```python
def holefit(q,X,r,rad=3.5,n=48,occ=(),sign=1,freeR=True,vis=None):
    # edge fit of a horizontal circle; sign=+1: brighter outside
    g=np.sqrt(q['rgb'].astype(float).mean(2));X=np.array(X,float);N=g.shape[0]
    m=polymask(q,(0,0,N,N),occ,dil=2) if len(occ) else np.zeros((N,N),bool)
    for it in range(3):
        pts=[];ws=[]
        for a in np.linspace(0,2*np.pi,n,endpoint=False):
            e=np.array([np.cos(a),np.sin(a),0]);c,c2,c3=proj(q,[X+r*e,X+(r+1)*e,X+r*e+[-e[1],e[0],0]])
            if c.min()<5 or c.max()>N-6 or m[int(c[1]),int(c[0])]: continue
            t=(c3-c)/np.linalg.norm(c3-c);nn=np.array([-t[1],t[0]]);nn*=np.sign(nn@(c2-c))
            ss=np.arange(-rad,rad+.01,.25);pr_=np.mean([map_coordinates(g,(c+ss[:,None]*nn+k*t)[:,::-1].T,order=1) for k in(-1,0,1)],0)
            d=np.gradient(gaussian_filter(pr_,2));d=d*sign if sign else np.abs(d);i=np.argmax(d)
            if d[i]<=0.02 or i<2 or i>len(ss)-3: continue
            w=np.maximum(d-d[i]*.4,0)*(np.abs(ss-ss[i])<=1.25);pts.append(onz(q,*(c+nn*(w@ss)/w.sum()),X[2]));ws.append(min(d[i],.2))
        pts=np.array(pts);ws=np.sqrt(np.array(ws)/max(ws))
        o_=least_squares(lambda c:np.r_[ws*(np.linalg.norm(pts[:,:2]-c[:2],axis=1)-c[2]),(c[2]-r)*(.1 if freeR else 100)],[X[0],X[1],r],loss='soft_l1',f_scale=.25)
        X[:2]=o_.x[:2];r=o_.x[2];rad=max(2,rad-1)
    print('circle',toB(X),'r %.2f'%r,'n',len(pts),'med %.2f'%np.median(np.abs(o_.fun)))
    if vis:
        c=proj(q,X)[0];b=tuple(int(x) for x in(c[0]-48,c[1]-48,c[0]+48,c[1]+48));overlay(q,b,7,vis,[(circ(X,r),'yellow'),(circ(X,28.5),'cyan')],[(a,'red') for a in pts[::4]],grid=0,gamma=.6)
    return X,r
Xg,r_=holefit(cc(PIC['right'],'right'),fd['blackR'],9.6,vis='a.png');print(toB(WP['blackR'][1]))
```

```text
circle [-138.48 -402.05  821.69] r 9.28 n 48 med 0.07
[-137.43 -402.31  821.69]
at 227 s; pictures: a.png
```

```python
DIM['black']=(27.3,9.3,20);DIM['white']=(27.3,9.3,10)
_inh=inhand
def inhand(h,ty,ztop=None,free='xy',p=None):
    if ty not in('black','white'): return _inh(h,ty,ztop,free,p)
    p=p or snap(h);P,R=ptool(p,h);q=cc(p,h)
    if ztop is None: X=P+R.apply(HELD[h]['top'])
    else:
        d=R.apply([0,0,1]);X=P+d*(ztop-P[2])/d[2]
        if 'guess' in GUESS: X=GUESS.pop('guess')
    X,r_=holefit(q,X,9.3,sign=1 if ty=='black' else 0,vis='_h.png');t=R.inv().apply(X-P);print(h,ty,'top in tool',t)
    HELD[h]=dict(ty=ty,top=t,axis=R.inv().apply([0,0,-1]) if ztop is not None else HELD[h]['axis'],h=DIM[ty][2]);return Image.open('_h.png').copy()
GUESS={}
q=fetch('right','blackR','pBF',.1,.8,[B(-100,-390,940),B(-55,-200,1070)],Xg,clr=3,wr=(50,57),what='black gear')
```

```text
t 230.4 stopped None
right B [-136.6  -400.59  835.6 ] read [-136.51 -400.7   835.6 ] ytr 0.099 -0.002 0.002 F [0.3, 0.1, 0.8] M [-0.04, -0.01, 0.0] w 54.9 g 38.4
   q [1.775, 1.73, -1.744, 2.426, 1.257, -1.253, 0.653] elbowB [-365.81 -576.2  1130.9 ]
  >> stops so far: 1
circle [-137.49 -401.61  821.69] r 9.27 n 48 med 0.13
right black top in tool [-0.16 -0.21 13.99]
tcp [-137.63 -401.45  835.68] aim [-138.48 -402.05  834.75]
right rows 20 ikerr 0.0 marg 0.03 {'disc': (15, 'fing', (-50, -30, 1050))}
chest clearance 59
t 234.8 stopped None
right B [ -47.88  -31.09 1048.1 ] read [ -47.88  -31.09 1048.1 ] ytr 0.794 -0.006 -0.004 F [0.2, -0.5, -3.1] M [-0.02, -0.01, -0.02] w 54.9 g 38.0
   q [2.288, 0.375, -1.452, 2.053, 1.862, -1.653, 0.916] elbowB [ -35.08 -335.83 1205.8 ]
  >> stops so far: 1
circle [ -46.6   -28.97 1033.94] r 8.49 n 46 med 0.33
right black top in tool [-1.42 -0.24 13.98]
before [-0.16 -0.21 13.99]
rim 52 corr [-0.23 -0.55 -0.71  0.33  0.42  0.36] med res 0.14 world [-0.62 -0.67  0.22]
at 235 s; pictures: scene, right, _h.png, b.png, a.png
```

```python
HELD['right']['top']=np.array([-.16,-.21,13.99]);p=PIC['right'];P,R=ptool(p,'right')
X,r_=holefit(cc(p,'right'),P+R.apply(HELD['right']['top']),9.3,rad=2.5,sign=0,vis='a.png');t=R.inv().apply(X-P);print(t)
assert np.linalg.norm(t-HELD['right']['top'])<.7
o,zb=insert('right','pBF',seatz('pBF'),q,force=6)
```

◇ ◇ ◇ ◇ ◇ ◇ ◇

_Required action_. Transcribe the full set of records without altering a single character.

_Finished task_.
```python
def holefit(q,X,r,rad=3.5,n=48,occ=(),sign=1,freeR=True,vis=None):
    # edge fit of a horizontal circle; sign=+1: brighter outside
    g=np.sqrt(q['rgb'].astype(float).mean(2));X=np.array(X,float);N=g.shape[0]
    m=polymask(q,(0,0,N,N),occ,dil=2) if len(occ) else np.zeros((N,N),bool)
    for it in range(3):
        pts=[];ws=[]
        for a in np.linspace(0,2*np.pi,n,endpoint=False):
            e=np.array([np.cos(a),np.sin(a),0]);c,c2,c3=proj(q,[X+r*e,X+(r+1)*e,X+r*e+[-e[1],e[0],0]])
            if c.min()<5 or c.max()>N-6 or m[int(c[1]),int(c[0])]: continue
            t=(c3-c)/np.linalg.norm(c3-c);nn=np.array([-t[1],t[0]]);nn*=np.sign(nn@(c2-c))
            ss=np.arange(-rad,rad+.01,.25);pr_=np.mean([map_coordinates(g,(c+ss[:,None]*nn+k*t)[:,::-1].T,order=1) for k in(-1,0,1)],0)
            d=np.gradient(gaussian_filter(pr_,2));d=d*sign if sign else np.abs(d);i=np.argmax(d)
            if d[i]<=0.02 or i<2 or i>len(ss)-3: continue
            w=np.maximum(d-d[i]*.4,0)*(np.abs(ss-ss[i])<=1.25);pts.append(onz(q,*(c+nn*(w@ss)/w.sum()),X[2]));ws.append(min(d[i],.2))
        pts=np.array(pts);ws=np.sqrt(np.array(ws)/max(ws))
        o_=least_squares(lambda c:np.r_[ws*(np.linalg.norm(pts[:,:2]-c[:2],axis=1)-c[2]),(c[2]-r)*(.1 if freeR else 100)],[X[0],X[1],r],loss='soft_l1',f_scale=.25)
        X[:2]=o_.x[:2];r=o_.x[2];rad=max(2,rad-1)
    print('circle',toB(X),'r %.2f'%r,'n',len(pts),'med %.2f'%np.median(np.abs(o_.fun)))
    if vis:
        c=proj(q,X)[0];b=tuple(int(x) for x in(c[0]-48,c[1]-48,c[0]+48,c[1]+48));overlay(q,b,7,vis,[(circ(X,r),'yellow'),(circ(X,28.5),'cyan')],[(a,'red') for a in pts[::4]],grid=0,gamma=.6)
    return X,r
Xg,r_=holefit(cc(PIC['right'],'right'),fd['blackR'],9.6,vis='a.png');print(toB(WP['blackR'][1]))
```

```text
circle [-138.48 -402.05  821.69] r 9.28 n 48 med 0.07
[-137.43 -402.31  821.69]
at 227 s; pictures: a.png
```

```python
DIM['black']=(27.3,9.3,20);DIM['white']=(27.3,9.3,10)
_inh=inhand
def inhand(h,ty,ztop=None,free='xy',p=None):
    if ty not in('black','white'): return _inh(h,ty,ztop,free,p)
    p=p or snap(h);P,R=ptool(p,h);q=cc(p,h)
    if ztop is None: X=P+R.apply(HELD[h]['top'])
    else:
        d=R.apply([0,0,1]);X=P+d*(ztop-P[2])/d[2]
        if 'guess' in GUESS: X=GUESS.pop('guess')
    X,r_=holefit(q,X,9.3,sign=1 if ty=='black' else 0,vis='_h.png');t=R.inv().apply(X-P);print(h,ty,'top in tool',t)
    HELD[h]=dict(ty=ty,top=t,axis=R.inv().apply([0,0,-1]) if ztop is not None else HELD[h]['axis'],h=DIM[ty][2]);return Image.open('_h.png').copy()
GUESS={}
q=fetch('right','blackR','pBF',.1,.8,[B(-100,-390,940),B(-55,-200,1070)],Xg,clr=3,wr=(50,57),what='black gear')
```

```text
t 230.4 stopped None
right B [-136.6  -400.59  835.6 ] read [-136.51 -400.7   835.6 ] ytr 0.099 -0.002 0.002 F [0.3, 0.1, 0.8] M [-0.04, -0.01, 0.0] w 54.9 g 38.4
   q [1.775, 1.73, -1.744, 2.426, 1.257, -1.253, 0.653] elbowB [-365.81 -576.2  1130.9 ]
  >> stops so far: 1
circle [-137.49 -401.61  821.69] r 9.27 n 48 med 0.13
right black top in tool [-0.16 -0.21 13.99]
tcp [-137.63 -401.45  835.68] aim [-138.48 -402.05  834.75]
right rows 20 ikerr 0.0 marg 0.03 {'disc': (15, 'fing', (-50, -30, 1050))}
chest clearance 59
t 234.8 stopped None
right B [ -47.88  -31.09 1048.1 ] read [ -47.88  -31.09 1048.1 ] ytr 0.794 -0.006 -0.004 F [0.2, -0.5, -3.1] M [-0.02, -0.01, -0.02] w 54.9 g 38.0
   q [2.288, 0.375, -1.452, 2.053, 1.862, -1.653, 0.916] elbowB [ -35.08 -335.83 1205.8 ]
  >> stops so far: 1
circle [ -46.6   -28.97 1033.94] r 8.49 n 46 med 0.33
right black top in tool [-1.42 -0.24 13.98]
before [-0.16 -0.21 13.99]
rim 52 corr [-0.23 -0.55 -0.71  0.33  0.42  0.36] med res 0.14 world [-0.62 -0.67  0.22]
at 235 s; pictures: scene, right, _h.png, b.png, a.png
```

```python
HELD['right']['top']=np.array([-.16,-.21,13.99]);p=PIC['right'];P,R=ptool(p,'right')
X,r_=holefit(cc(p,'right'),P+R.apply(HELD['right']['top']),9.3,rad=2.5,sign=0,vis='a.png');t=R.inv().apply(X-P);print(t)
assert np.linalg.norm(t-HELD['right']['top'])<.7
o,zb=insert('right','pBF',seatz('pBF'),q,force=6)
```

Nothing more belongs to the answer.